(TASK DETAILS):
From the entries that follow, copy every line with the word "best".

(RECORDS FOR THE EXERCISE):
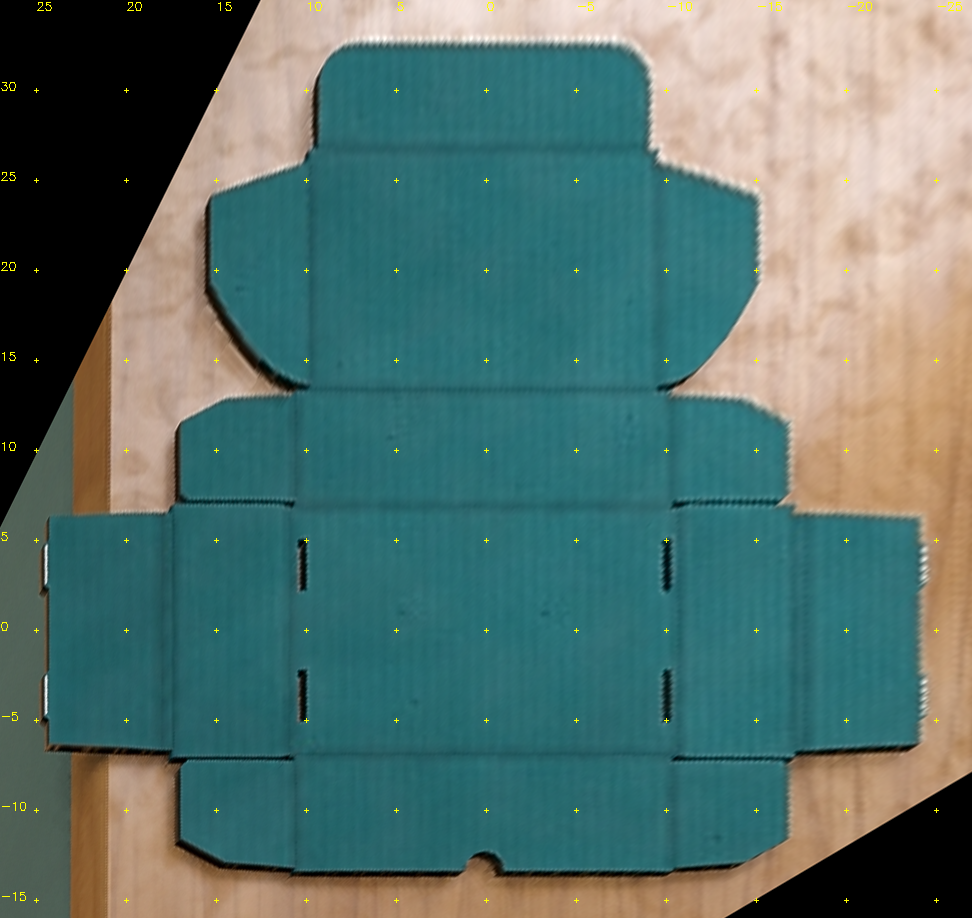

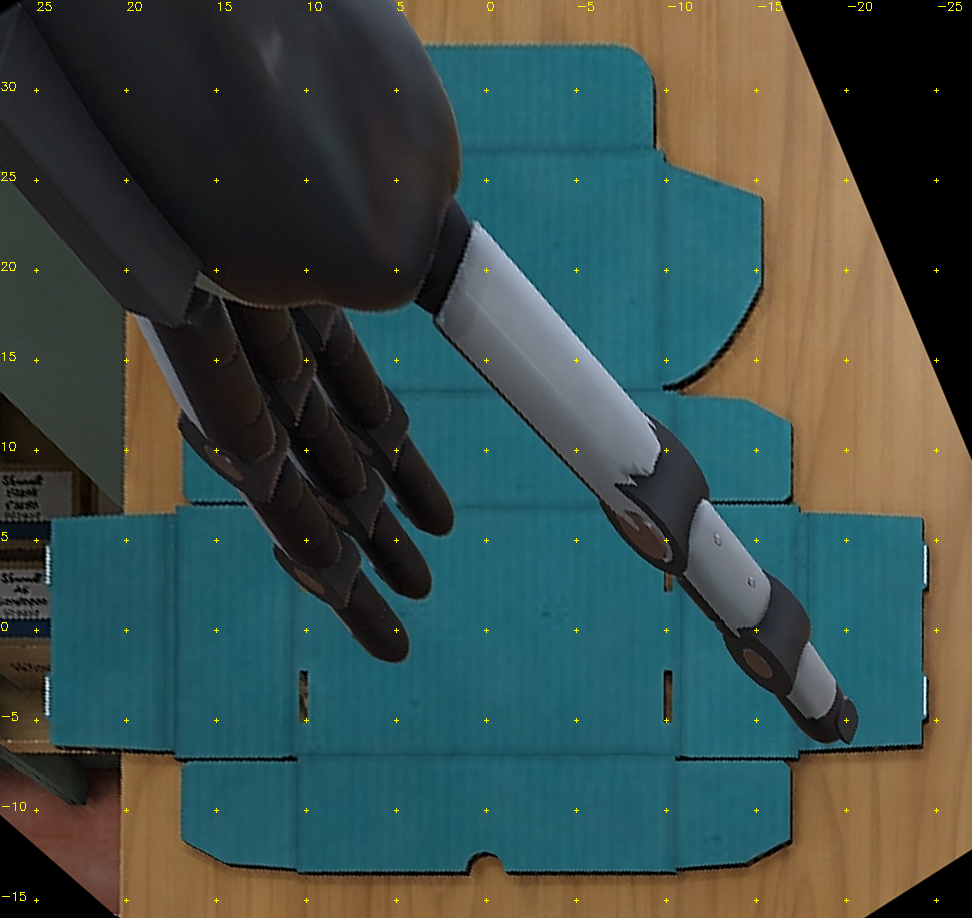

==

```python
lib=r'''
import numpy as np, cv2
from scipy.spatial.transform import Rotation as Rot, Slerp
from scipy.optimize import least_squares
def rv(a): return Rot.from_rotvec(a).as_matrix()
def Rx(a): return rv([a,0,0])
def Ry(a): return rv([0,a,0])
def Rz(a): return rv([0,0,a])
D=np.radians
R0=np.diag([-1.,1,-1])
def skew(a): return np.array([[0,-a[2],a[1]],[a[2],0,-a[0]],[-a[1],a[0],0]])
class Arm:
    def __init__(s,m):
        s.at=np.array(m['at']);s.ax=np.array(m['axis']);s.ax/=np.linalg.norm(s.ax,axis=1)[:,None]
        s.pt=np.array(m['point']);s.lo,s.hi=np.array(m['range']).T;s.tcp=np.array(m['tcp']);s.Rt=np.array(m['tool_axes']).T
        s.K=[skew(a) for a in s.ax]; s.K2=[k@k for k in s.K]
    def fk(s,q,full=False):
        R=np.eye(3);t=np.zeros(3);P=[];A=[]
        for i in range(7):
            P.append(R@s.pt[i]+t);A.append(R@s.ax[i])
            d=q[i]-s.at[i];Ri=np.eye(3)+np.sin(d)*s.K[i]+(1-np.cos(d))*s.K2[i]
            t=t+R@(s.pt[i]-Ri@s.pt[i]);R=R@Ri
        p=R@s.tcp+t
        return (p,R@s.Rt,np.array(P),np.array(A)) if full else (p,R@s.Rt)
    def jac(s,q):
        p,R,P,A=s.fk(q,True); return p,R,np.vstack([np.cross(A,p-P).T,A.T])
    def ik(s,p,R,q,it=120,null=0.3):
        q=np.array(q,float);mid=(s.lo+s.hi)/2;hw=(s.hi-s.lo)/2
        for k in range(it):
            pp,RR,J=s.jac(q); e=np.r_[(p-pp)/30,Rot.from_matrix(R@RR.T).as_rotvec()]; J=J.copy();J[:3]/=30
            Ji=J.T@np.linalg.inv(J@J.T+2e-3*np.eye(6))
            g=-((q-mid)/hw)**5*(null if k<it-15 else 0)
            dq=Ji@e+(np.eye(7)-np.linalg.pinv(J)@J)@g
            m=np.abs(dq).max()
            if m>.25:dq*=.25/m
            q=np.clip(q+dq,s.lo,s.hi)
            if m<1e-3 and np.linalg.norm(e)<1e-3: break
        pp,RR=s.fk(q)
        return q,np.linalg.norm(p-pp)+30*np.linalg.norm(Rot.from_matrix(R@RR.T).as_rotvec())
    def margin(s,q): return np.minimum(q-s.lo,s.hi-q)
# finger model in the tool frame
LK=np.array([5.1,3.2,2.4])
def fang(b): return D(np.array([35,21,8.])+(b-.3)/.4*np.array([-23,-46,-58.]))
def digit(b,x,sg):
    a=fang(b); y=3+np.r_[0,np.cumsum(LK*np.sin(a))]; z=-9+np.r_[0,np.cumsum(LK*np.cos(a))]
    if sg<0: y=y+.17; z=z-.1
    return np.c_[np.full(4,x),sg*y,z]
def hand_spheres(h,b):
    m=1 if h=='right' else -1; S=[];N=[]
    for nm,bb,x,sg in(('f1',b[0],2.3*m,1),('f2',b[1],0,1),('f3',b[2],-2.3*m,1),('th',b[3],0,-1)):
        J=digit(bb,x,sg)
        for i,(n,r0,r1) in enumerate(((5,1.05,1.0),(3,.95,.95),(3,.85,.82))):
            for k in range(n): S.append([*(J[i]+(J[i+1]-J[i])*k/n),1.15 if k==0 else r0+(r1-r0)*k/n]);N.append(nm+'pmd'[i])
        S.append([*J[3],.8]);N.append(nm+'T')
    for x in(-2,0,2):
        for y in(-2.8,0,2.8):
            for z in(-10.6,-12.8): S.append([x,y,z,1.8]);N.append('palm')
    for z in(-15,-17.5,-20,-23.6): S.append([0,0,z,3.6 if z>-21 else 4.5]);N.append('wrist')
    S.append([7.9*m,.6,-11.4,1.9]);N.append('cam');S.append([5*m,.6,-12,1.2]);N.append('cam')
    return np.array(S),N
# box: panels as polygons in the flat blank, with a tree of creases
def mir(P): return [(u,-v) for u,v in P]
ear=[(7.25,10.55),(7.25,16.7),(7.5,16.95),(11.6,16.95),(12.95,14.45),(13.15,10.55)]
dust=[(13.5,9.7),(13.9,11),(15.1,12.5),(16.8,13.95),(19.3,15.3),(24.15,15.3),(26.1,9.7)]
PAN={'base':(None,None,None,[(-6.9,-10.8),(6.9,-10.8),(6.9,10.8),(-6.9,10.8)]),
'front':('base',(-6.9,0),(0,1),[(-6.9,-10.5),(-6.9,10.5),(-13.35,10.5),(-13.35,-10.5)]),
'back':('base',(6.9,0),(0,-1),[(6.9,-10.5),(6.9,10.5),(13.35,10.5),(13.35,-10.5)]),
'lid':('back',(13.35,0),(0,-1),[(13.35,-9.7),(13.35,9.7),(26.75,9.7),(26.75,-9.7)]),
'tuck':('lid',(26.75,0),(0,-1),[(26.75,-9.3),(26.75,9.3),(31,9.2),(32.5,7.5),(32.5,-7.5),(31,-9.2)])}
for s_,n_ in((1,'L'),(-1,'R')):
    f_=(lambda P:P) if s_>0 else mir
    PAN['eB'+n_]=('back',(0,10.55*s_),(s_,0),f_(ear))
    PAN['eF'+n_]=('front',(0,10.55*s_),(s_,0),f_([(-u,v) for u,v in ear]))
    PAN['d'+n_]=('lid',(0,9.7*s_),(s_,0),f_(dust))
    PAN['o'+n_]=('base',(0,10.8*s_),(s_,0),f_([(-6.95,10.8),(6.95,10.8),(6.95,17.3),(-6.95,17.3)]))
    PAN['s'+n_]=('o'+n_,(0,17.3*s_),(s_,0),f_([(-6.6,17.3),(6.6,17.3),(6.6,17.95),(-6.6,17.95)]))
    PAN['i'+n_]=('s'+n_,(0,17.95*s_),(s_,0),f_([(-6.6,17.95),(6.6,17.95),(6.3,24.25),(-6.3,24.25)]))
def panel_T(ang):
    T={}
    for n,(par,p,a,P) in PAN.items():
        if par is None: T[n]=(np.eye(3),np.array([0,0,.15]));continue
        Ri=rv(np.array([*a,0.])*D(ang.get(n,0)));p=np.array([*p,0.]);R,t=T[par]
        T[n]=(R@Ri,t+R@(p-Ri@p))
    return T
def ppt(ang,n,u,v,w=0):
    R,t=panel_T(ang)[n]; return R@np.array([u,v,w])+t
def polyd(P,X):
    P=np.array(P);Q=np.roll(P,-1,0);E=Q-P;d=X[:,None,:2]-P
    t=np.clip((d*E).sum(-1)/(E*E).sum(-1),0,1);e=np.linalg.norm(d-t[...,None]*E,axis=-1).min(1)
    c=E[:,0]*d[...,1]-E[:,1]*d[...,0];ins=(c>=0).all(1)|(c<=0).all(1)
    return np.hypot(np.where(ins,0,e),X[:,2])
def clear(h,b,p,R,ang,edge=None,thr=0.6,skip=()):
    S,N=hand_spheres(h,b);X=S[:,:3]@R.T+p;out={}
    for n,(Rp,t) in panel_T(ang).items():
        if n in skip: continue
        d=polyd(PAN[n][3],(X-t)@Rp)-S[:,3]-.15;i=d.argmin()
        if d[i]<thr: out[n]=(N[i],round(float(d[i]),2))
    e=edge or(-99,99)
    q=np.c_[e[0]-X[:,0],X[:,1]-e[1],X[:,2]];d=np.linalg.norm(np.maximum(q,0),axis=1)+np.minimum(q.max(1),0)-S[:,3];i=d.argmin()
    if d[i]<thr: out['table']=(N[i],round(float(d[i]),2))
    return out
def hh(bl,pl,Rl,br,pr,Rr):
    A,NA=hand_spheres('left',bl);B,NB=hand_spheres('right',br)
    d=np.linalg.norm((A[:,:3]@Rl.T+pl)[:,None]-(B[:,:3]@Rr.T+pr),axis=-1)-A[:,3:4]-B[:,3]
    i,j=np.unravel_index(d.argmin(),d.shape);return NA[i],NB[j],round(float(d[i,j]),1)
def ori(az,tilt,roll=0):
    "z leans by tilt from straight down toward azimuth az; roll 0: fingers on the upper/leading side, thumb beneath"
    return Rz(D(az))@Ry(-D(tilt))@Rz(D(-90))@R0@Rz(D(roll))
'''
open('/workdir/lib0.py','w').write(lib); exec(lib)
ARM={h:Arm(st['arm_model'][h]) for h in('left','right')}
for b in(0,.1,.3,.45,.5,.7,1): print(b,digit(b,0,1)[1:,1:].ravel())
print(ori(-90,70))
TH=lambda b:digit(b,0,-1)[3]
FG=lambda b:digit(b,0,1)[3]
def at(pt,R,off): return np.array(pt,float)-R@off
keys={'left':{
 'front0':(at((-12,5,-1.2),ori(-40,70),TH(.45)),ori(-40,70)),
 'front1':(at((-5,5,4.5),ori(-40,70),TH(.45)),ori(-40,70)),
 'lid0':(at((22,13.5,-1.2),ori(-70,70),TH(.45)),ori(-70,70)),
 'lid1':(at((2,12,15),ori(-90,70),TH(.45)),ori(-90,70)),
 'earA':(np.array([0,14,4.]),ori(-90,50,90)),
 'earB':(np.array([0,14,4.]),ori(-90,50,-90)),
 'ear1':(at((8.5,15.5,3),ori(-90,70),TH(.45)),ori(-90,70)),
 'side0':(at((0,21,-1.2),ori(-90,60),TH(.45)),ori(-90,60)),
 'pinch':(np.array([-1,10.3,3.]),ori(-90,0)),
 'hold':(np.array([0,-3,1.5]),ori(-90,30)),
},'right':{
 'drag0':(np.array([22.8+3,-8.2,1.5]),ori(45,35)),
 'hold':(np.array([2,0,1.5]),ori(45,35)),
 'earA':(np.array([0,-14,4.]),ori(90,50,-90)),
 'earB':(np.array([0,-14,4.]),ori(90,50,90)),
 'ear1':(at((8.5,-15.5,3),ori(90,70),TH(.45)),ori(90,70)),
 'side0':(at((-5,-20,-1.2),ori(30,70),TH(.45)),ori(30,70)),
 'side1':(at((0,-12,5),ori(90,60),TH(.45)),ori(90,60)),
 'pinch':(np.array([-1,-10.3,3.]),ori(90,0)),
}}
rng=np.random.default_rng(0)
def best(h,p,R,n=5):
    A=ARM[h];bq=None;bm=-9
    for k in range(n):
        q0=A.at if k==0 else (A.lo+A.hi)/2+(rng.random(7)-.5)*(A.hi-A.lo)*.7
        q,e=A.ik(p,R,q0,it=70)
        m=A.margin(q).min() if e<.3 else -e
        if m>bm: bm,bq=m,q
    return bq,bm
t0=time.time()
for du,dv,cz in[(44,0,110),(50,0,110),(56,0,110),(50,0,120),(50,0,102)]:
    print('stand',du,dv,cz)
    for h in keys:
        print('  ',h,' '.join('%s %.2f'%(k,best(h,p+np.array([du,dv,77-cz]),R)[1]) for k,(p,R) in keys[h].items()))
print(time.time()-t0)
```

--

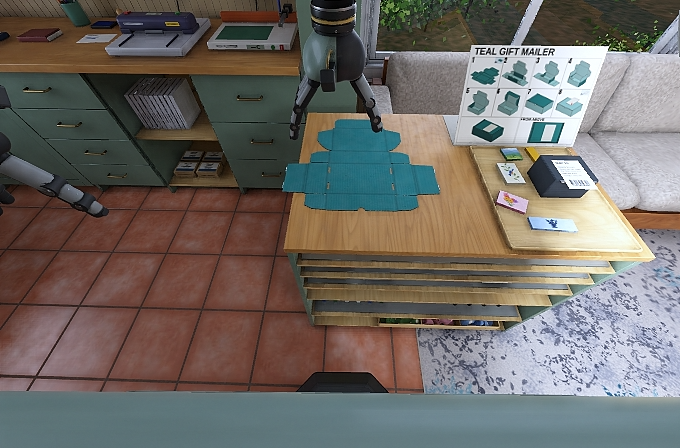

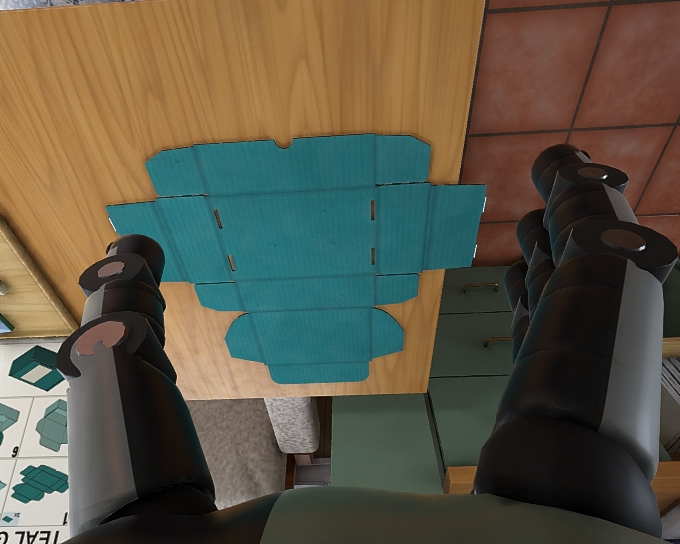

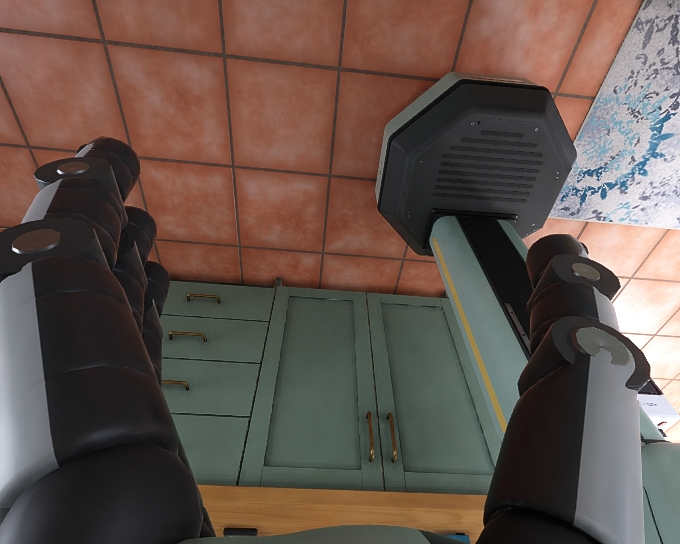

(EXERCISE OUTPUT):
def best(h,p,R,n=5):
        print('  ',h,' '.join('%s %.2f'%(k,best(h,p+np.array([du,dv,77-cz]),R)[1]) for k,(p,R) in keys[h].items()))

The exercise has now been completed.